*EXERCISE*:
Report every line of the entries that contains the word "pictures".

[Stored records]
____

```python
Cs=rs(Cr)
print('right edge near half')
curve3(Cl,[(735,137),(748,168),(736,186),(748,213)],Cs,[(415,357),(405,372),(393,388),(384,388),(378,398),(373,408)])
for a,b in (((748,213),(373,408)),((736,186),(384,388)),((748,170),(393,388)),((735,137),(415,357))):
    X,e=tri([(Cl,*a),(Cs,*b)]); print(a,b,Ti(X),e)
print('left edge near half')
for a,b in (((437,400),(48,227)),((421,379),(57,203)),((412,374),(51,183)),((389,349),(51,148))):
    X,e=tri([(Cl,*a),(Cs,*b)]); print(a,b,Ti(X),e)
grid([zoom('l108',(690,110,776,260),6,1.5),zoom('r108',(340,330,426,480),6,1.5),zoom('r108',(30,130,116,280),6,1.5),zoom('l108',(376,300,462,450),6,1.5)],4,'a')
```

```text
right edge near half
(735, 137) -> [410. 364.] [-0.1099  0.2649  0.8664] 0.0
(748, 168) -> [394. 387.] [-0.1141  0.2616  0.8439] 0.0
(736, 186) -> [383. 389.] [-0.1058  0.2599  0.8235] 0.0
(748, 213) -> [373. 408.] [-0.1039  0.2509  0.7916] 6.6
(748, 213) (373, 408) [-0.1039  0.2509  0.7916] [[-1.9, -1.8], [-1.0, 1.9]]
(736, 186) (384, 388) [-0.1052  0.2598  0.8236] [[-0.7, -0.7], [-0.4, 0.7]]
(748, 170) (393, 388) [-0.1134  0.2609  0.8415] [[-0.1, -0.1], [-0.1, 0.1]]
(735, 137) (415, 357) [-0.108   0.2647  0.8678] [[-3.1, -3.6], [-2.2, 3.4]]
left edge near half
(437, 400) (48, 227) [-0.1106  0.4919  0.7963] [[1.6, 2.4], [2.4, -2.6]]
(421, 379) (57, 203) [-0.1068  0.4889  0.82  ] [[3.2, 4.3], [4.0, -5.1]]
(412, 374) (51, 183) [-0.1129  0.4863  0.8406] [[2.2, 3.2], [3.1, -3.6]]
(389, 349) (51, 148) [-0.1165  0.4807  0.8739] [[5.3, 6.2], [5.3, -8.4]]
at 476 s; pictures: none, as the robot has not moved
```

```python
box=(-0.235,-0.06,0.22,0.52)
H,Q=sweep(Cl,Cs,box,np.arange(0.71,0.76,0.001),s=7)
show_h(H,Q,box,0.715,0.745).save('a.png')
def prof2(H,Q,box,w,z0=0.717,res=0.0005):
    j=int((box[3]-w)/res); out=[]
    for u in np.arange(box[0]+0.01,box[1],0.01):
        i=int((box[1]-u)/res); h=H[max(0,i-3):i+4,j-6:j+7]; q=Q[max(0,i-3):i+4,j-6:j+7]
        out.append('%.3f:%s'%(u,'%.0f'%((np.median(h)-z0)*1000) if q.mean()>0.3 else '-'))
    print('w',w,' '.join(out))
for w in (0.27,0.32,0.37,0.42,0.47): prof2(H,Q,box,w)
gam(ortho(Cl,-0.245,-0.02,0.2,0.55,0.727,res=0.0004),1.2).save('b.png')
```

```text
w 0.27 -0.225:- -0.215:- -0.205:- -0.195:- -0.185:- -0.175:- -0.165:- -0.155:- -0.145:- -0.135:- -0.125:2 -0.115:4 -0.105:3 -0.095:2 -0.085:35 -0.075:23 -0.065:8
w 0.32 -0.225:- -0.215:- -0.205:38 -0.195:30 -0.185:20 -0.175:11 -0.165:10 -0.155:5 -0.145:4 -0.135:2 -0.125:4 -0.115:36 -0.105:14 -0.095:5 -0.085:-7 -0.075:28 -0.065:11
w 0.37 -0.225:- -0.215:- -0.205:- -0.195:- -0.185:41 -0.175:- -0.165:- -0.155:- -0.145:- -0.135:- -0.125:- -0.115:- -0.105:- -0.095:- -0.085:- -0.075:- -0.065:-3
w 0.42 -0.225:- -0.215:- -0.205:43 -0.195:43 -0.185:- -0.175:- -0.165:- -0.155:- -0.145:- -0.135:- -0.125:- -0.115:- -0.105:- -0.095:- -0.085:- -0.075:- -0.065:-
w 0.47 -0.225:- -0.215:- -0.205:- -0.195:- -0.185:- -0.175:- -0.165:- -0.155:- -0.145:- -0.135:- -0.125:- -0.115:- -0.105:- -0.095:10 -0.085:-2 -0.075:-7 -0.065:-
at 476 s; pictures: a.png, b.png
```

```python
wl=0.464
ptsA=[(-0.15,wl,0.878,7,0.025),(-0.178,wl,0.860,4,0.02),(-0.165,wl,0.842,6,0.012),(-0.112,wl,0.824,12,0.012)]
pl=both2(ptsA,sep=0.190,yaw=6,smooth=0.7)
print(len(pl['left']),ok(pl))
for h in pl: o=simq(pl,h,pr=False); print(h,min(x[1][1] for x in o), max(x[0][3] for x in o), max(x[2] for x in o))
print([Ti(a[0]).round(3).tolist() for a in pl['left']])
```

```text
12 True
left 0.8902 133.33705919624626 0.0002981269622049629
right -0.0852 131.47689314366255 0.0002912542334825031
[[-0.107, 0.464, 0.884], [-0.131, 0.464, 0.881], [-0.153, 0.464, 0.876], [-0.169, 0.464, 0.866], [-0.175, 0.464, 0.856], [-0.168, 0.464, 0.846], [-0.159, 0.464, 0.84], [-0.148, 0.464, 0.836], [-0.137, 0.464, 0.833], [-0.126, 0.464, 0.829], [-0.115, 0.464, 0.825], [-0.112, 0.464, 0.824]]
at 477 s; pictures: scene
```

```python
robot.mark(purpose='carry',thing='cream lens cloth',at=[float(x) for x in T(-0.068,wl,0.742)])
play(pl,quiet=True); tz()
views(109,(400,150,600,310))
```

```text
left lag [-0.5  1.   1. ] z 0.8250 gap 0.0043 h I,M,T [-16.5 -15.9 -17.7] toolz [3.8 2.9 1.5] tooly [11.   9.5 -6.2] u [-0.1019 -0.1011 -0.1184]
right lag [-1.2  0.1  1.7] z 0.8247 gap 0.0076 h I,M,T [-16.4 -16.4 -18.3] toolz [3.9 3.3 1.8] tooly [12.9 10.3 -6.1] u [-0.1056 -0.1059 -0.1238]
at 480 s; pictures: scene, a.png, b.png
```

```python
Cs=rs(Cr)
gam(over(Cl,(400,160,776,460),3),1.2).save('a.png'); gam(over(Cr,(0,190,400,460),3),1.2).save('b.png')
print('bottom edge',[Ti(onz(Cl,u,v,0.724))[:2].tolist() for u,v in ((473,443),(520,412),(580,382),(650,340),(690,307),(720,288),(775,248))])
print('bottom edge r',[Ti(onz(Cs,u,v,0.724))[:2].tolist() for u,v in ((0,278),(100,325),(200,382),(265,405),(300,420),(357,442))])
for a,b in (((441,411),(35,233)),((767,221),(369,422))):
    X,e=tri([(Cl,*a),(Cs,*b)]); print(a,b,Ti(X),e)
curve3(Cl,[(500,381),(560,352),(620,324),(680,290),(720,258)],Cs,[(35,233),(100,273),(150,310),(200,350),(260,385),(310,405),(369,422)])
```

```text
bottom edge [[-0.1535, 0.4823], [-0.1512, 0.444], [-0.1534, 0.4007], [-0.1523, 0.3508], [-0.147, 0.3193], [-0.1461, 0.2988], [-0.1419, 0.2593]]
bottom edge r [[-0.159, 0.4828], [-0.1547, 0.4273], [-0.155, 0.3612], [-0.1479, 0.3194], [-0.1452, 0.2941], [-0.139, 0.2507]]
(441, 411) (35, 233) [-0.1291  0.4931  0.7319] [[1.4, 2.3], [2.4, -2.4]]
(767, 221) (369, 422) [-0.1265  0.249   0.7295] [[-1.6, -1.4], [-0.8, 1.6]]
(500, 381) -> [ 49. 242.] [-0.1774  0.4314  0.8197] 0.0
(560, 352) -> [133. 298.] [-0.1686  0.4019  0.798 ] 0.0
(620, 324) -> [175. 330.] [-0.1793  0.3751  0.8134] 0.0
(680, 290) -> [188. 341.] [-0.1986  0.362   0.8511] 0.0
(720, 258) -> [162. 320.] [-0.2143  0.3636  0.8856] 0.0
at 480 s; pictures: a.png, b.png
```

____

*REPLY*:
at 476 s; pictures: none, as the robot has not moved
at 476 s; pictures: a.png, b.png
at 477 s; pictures: scene
at 480 s; pictures: scene, a.png, b.png
at 480 s; pictures: a.png, b.png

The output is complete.